Smith notes that, quote,
While the overall impact of the measure is difficult to assess, it is quite possible that the exposure to these previously untaxed lands allowed some shifting of the tax burden away from the poor northern households,
already encumbered by the severe labor service burdens occasioned by militarization of the borders with the Liao and Xixia, end quote. Yet for all of
those successes, it's impossible to get away from the conclusion, or at the very least, the assertion
so vehemently put forth by those who survived and succeeded Wang Anxue and his policies' respective
tenures, that they would wind up being far more trouble than they'd been worth. So let's take some
time to expand on that, specifically with the four policies most harped upon by Wang Anshi's fiscalist critics. And those
are the Green Sprouts Program, the replacement of Corvée Labor with Hired Service, the State Trade,
and the Mutual Security Program. As we saw last time, Wang Anshi hadn't just come up with his
policies out of the clear blue. Rather, his convictions and ideas for solving the problems he saw as dragging the empire down
stemmed largely from the local-level experiments that had been undertaken across the empire itself,
but particularly in the south, distant as it was from the prying eyes and meddling fingers of the capital,
during the extended but indolent reign of Ren Zong.

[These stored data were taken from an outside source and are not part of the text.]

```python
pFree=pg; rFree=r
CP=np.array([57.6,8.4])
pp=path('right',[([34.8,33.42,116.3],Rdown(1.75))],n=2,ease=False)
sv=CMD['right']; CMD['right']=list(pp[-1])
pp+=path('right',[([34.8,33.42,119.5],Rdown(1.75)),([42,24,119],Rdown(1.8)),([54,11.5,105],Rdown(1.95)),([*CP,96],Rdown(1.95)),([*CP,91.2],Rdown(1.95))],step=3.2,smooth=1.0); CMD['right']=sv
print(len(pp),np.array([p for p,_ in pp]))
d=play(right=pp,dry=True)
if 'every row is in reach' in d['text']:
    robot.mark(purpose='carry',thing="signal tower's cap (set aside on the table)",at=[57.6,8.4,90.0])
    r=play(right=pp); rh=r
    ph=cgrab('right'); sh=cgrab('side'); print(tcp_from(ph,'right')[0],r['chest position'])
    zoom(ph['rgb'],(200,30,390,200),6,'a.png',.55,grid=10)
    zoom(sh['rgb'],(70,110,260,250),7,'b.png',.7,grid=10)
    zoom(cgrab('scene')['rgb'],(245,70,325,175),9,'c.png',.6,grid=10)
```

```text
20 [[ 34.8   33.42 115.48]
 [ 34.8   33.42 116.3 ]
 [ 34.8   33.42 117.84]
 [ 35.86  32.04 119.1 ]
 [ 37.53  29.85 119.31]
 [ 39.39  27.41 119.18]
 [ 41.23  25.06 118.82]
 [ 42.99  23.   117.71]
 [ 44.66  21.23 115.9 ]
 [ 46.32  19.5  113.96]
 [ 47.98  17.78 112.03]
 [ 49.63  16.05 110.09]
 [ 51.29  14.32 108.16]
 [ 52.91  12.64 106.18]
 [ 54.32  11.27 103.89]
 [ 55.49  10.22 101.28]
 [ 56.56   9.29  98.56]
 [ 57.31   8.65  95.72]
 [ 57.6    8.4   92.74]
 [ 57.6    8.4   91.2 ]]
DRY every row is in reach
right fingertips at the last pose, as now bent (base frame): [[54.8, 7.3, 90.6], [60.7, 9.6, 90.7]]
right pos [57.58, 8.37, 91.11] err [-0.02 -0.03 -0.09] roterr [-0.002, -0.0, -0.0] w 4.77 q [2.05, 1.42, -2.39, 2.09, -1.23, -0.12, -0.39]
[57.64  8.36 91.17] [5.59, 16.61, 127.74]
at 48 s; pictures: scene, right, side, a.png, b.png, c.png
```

That said, one of his innovations that seems to truly have been of his own making
was the Qing Miao Fa, the Greensprouts Program.

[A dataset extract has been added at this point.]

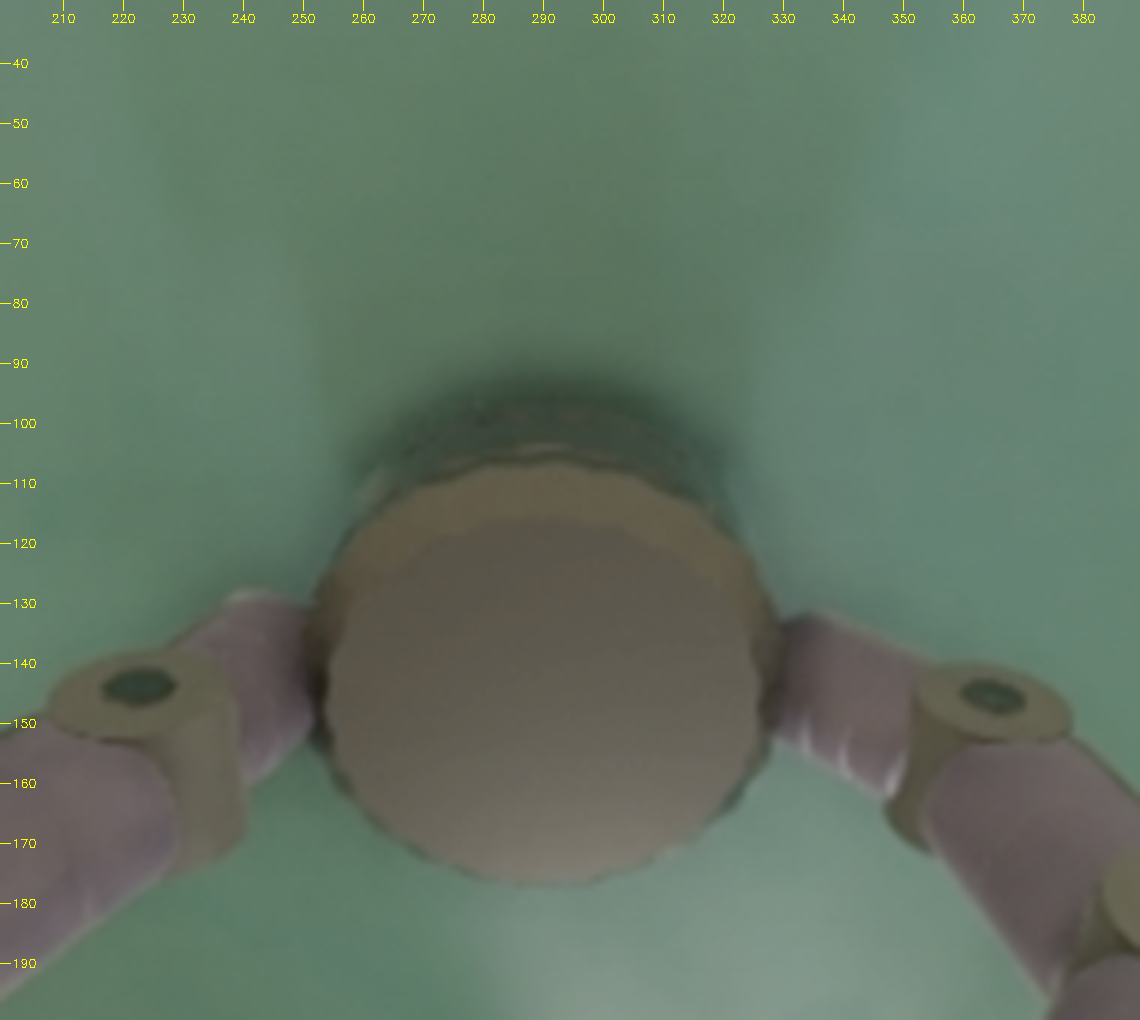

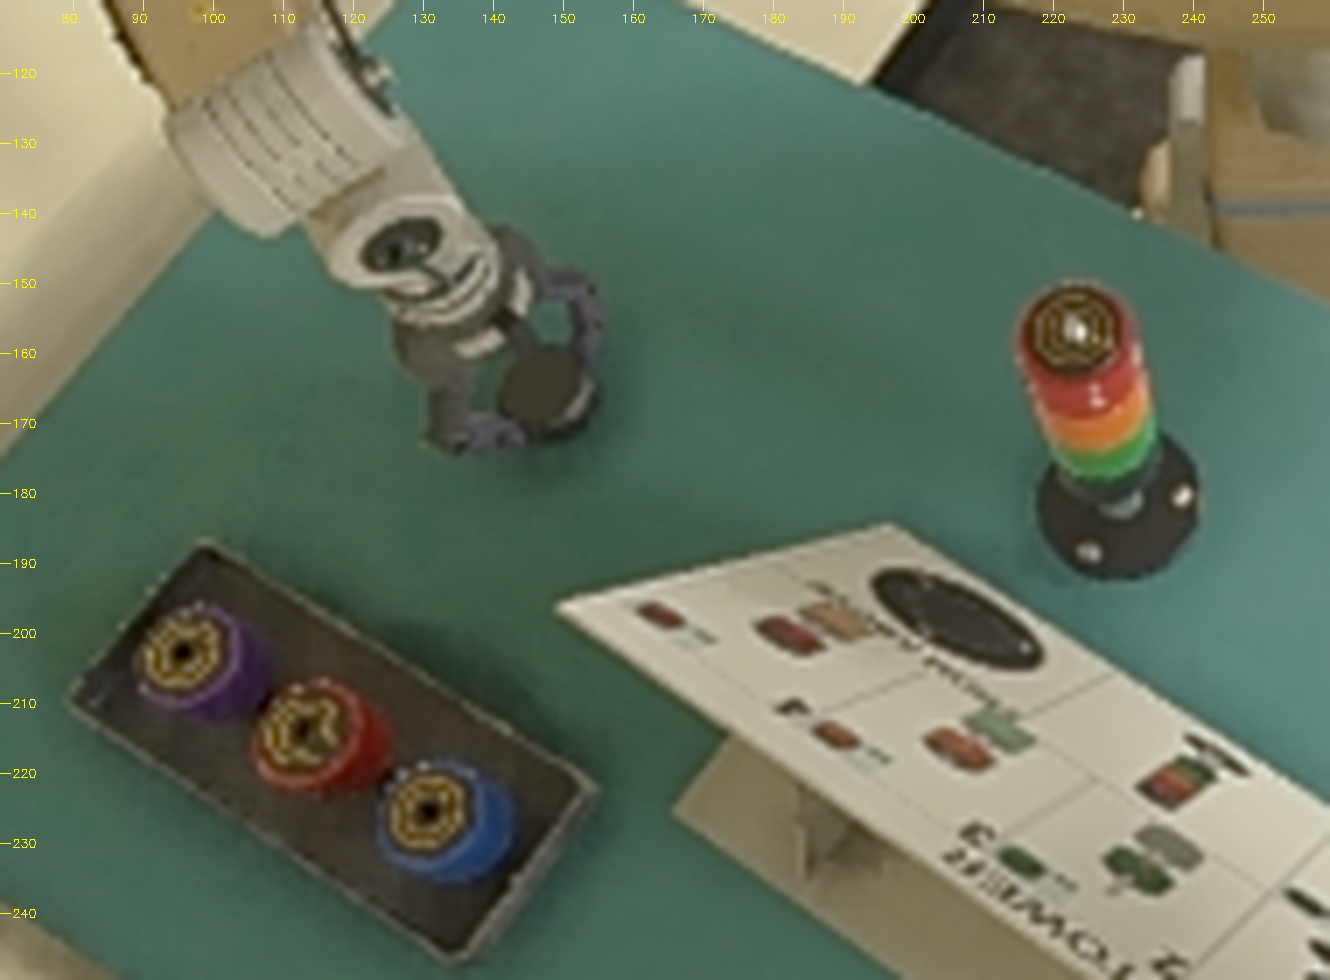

Now, I know that translating it like that sort of makes it sound like it might be some sort of preschool program,
but in fact the name is far more literal than that.
The Greensprouts Program was, put simply, a credit and loan system designed to aid farmers.

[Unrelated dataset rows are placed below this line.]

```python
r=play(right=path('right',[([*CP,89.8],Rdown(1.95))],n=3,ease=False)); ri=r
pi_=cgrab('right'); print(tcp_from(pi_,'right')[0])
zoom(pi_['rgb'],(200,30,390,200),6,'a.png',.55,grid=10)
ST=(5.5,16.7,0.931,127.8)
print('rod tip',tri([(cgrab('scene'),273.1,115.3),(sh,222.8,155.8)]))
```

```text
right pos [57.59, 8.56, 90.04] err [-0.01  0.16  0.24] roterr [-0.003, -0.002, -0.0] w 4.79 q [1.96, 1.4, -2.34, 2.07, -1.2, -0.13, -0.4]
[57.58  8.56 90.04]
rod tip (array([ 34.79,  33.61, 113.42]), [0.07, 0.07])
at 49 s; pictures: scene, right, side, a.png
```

It's no great secret that across history, farmers have held a very tenuous existence.
Even in the best of times, the fact that everyone else is having bountiful yields as well
tends to minimize their potential profit margin.
And they are, of course, utterly at the mercy of the cruel twists of the natural world.
One bad turn of the weather at the wrong time can lead them with less than nothing,
starving and cripplingly in debt. Wang Anshi had noted, however, that whatever else he thought about the ongoing
monetization of the Chinese economy, it was clear that quite often it did not act to the benefit of
the small farmer. From Smith, quote, as land and the entire agrarian regime were drawn deeper into
the commercial vortex, the peasant's ability to hold onto his land came to depend increasingly on his access to money and credit. The enveloping cash nexus fostered a cycle of rural debt and
propertylessness that seemed to be intensifying throughout the 11th century. End quote.
By the middle of the century, out of the more than 10 million rural landowning households, or
chuhu, as distinguished from the tenant or literally guest households or kehu.
More than 8 million of them had come to occupy the two lowest rungs of the imperial six-tier economic hierarchy, which was five for commoners and one for officials, and held just 22% of the
cultivatable land across the empire, with an average household ownership of a mere 15 mu,
or about two acres. This was calculated at the time to be about three mu,
or about a half acre, short of the bare survival level sufficiency for a family of five.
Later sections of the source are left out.